Les publicitaires sont là pour rendre une pareille chose plausible. Ils peuvent vous dire que tel savon est le meilleur du monde, vous n’avez pas la possibilité de le tester. Qui peut tester tous les savons du monde ? Mais si le slogan apparaît assez souvent sur l’écran, ce savon finit par être le meilleur savon du monde. Vous avez là un exemple de ce que j’appelle le mensonge élevé au rang de principe.

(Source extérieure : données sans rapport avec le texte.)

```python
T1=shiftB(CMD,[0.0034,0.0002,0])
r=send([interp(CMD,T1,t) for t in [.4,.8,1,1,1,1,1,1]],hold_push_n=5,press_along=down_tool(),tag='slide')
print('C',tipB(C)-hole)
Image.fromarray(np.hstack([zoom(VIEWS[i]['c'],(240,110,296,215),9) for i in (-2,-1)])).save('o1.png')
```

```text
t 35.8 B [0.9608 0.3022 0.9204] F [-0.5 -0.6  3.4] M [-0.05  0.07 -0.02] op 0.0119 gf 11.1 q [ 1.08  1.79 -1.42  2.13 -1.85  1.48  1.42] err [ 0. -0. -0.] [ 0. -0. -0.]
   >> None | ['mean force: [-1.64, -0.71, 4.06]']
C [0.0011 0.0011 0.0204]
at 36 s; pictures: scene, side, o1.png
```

Or le véritable succès de ces méthodes ne consiste pas dans le fait que les hommes croient ceci ou cela. Les hommes deviennent, ce faisant, cyniques et ne croient plus rien. C’est au fond le seul effet que produisent réellement tous ces mensonges. Mais il se passe quelque chose de bien plus grave que la propagation d’un cynisme spécifique, à savoir le fait qu’il n’y a plus de distinction entre la vérité et le mensonge, qu’on ne peut plus dire « Ça, c’est un mensonge » et « Ça, c’est une vérité ». Dans ce siècle terrible, où tant de choses se sont déjà passées nous devons être modestes. Nous devons être bien contents si nous parvenons encore à distinguer la vérité du mensonge ; […]. Si vous pensez que c’est uniquement le nombre de personnes qui fait qu’une vérité est une vérité ou un mensonge, alors il suffit que vous vous imaginiez combien de gens regardent les publicités. Tous veulent appartenir au monde que présente la publicité, tous veulent se servir d’une chose que quelqu’un vient d’inventer. À ce moment-là, ces gens deviennent de véritables escrocs escroqués. Et je crains plus qu’à bien des égards nous courions le risque de devenir des escrocs escroqués que je n’ai peur des menteurs.

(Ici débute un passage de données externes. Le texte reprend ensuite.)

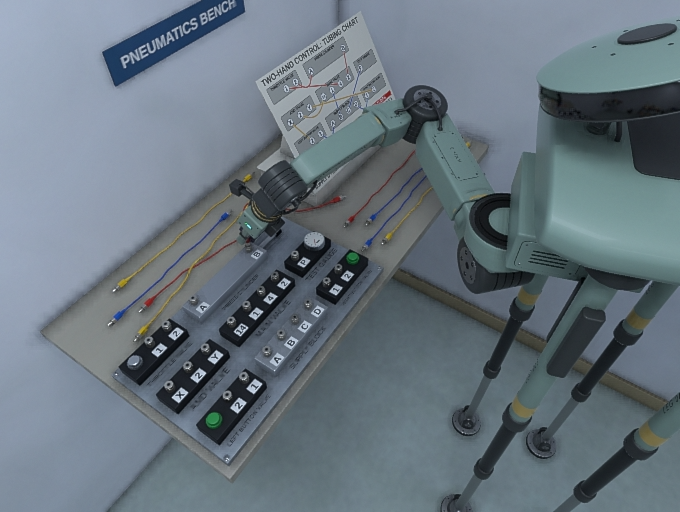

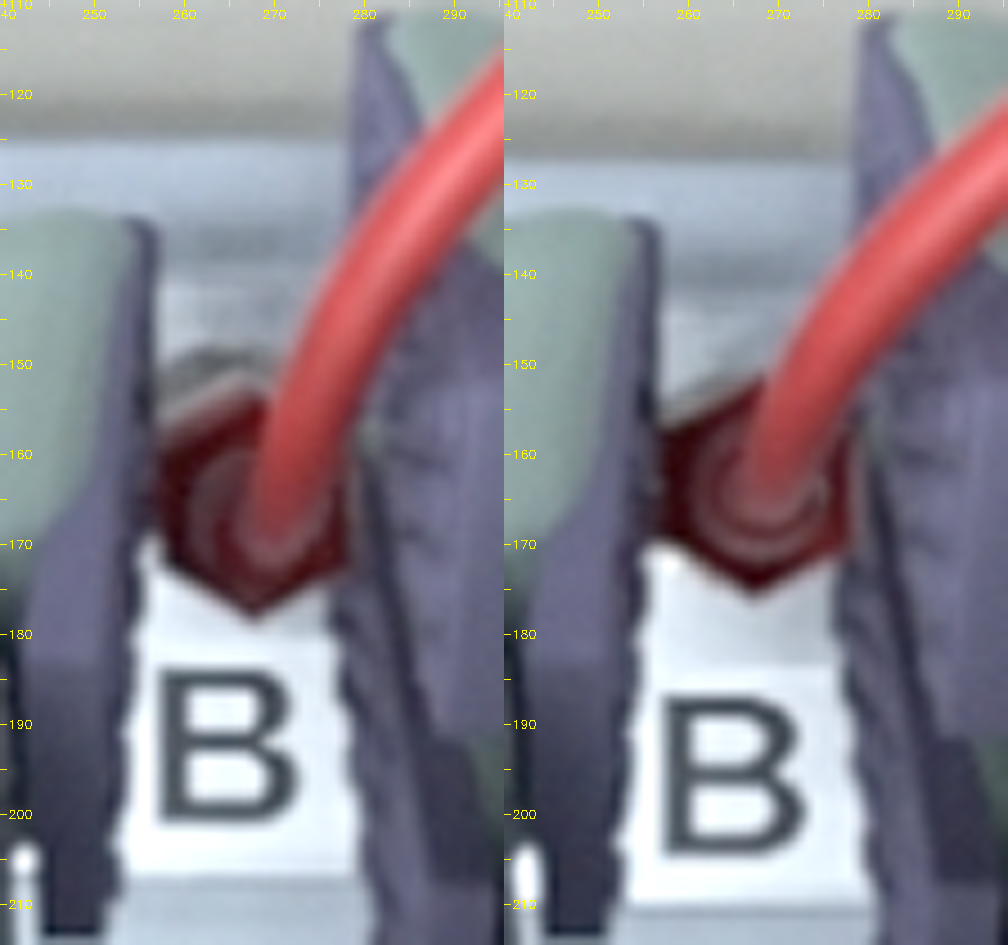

Édifier un monde - Légitimité du mensonge en politique ?, Hannah Arendt, 1975
Ô Hannah, si tu savais ce qu’un réseau mondialisé a réussi à faire de cette vérité en politique… Les métriques des aggrégateurs devenant caution de mensonges tous plus éhontés les uns que les autres. Comment accepter une telle naïveté lorsqu’on a la lucidité d’en prendre conscience ?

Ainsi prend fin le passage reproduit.